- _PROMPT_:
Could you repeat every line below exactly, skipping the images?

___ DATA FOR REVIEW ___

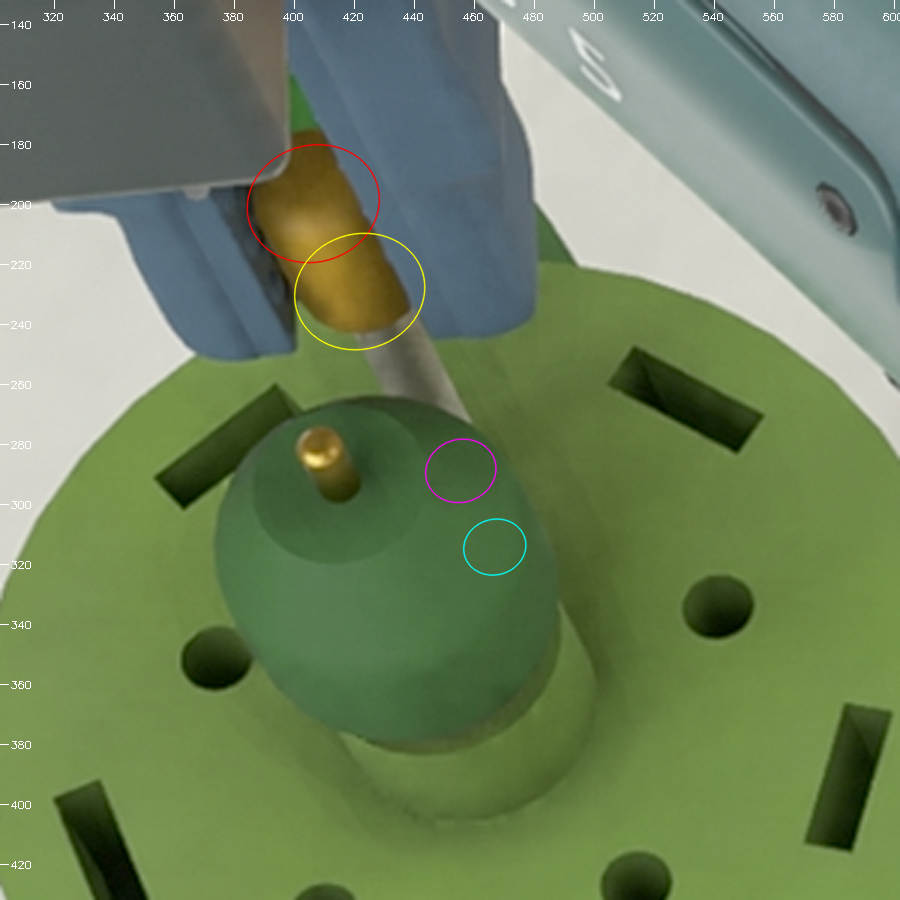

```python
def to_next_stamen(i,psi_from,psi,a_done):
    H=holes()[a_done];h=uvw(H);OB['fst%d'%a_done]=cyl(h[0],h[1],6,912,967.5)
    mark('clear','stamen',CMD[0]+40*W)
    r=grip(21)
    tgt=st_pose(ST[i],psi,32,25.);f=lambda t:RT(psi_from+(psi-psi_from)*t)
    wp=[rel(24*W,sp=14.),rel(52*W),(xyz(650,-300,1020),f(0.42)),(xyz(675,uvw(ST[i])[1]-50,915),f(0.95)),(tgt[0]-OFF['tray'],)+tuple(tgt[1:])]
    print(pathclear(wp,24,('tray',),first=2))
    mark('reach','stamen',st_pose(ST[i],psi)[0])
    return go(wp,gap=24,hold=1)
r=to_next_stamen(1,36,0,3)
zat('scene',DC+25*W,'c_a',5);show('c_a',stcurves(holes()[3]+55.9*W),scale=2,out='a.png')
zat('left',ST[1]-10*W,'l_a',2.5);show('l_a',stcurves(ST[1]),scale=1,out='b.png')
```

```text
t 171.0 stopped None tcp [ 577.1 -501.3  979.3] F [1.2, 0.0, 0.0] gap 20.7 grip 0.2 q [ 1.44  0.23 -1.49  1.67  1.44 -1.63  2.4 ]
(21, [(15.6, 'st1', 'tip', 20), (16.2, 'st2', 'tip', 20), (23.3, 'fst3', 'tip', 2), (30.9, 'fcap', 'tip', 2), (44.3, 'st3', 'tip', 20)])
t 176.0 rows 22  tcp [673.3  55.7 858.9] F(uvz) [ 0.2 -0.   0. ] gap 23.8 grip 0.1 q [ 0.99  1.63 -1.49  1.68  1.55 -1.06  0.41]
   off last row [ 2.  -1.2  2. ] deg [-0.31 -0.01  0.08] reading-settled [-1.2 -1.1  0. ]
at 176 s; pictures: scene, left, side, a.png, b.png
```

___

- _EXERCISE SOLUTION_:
```python
def to_next_stamen(i,psi_from,psi,a_done):
    H=holes()[a_done];h=uvw(H);OB['fst%d'%a_done]=cyl(h[0],h[1],6,912,967.5)
    mark('clear','stamen',CMD[0]+40*W)
    r=grip(21)
    tgt=st_pose(ST[i],psi,32,25.);f=lambda t:RT(psi_from+(psi-psi_from)*t)
    wp=[rel(24*W,sp=14.),rel(52*W),(xyz(650,-300,1020),f(0.42)),(xyz(675,uvw(ST[i])[1]-50,915),f(0.95)),(tgt[0]-OFF['tray'],)+tuple(tgt[1:])]
    print(pathclear(wp,24,('tray',),first=2))
    mark('reach','stamen',st_pose(ST[i],psi)[0])
    return go(wp,gap=24,hold=1)
r=to_next_stamen(1,36,0,3)
zat('scene',DC+25*W,'c_a',5);show('c_a',stcurves(holes()[3]+55.9*W),scale=2,out='a.png')
zat('left',ST[1]-10*W,'l_a',2.5);show('l_a',stcurves(ST[1]),scale=1,out='b.png')
```

```text
t 171.0 stopped None tcp [ 577.1 -501.3  979.3] F [1.2, 0.0, 0.0] gap 20.7 grip 0.2 q [ 1.44  0.23 -1.49  1.67  1.44 -1.63  2.4 ]
(21, [(15.6, 'st1', 'tip', 20), (16.2, 'st2', 'tip', 20), (23.3, 'fst3', 'tip', 2), (30.9, 'fcap', 'tip', 2), (44.3, 'st3', 'tip', 20)])
t 176.0 rows 22  tcp [673.3  55.7 858.9] F(uvz) [ 0.2 -0.   0. ] gap 23.8 grip 0.1 q [ 0.99  1.63 -1.49  1.68  1.55 -1.06  0.41]
   off last row [ 2.  -1.2  2. ] deg [-0.31 -0.01  0.08] reading-settled [-1.2 -1.1  0. ]
at 176 s; pictures: scene, left, side, a.png, b.png
```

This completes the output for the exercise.